Em junho de 2016, a polícia militar do Rio iniciou um projeto-piloto para
equipar a polícia com câmeras acopladas ao colete. O uso das câmeras acopladas ao
corpo usadas pelos policiais durante sua patrulha pode desempenhar um papel
fundamental na redução da impunidade nos casos de execuções extrajudiciais
perpetradas por policiais. O vídeo e o áudio gravados antes, durante e depois de um
confronto podem fornecer à polícia civil e aos promotores de justiça, informações
extremamente valiosas para determinar se o uso da força era legal, se o depoimento dos
policiais condiz com a realidade, se houve alteração da cena do crime, das provas ou
qualquer outra iniciativa com o objetivo de acobertar os fatos. O uso de câmeras
acopladas ao corpo também pode trazer outros benefícios importantes para os policiais.
Nos casos em que o uso da força foi realizado dentro dos parâmetros legais, as
gravações poderiam protegê-los de falsas acusações. Nos casos em que alguns agentes
usem a força de maneira ilegal, a câmera poderia ajudar a proteger outros oficiais da
pressão para participarem de um eventual acobertamento, uma vez que as gravações
tornariam esses esforços inúteis.
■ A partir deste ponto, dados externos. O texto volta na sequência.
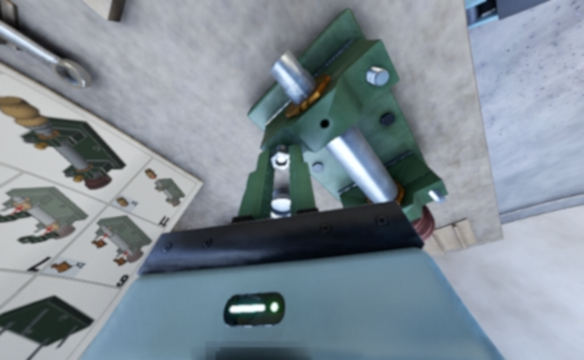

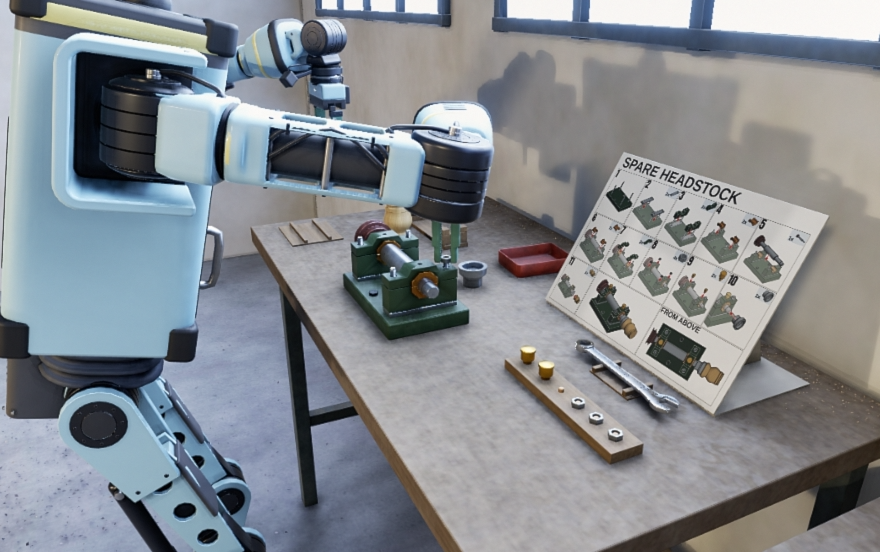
Melhorar as condições de trabalho e salário
teoricamente também seria uma boa alternativa para aliar às outras para que a polícia
brasileira seja menos violenta.
REFERÊNCIAS

FÓRUM BRASILEIRO DE SEGURANÇA PÚBLICA – FBSP. Anuário brasileiro de


segurança pública. Edição XIII. São Paulo, 2019.
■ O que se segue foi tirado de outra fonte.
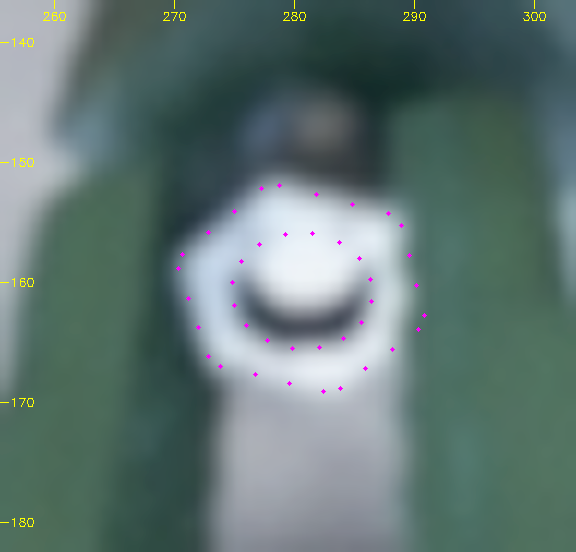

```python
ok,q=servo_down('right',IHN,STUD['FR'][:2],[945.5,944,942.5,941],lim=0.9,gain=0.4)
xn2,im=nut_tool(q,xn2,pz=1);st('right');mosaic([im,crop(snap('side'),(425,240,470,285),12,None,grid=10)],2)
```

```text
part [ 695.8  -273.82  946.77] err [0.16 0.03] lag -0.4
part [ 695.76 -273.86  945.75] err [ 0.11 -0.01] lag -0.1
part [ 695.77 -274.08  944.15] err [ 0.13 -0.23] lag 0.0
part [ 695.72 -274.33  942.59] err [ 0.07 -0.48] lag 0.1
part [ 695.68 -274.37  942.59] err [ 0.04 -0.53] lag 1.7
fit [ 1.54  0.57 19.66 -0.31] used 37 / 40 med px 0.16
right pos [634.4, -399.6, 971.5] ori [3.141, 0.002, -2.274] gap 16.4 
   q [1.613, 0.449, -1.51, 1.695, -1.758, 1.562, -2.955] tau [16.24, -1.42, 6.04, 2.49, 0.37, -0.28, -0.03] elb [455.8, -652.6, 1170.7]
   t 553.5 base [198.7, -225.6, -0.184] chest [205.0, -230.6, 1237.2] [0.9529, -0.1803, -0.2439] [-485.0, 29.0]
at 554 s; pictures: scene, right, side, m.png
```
Misse, Michel; GRILLO, Carolina Christoph ; Neri, N. E. . Letalidade policial e


indiferença legal: a apuração judiciária dos 'autos de resistência' no Rio de Janeiro
(2001-2011). Dilemas: Revista de Estudos de Conflito e Controle Social, v. 1, p. 43-72,
2015.

HUMAN RIGHTS WATCH (HRW). 2016. O Bom Policial tem medo – Os custos da
violência policial no Rio de Janeiro. ISBN 978-1-6231-338726. Brasil.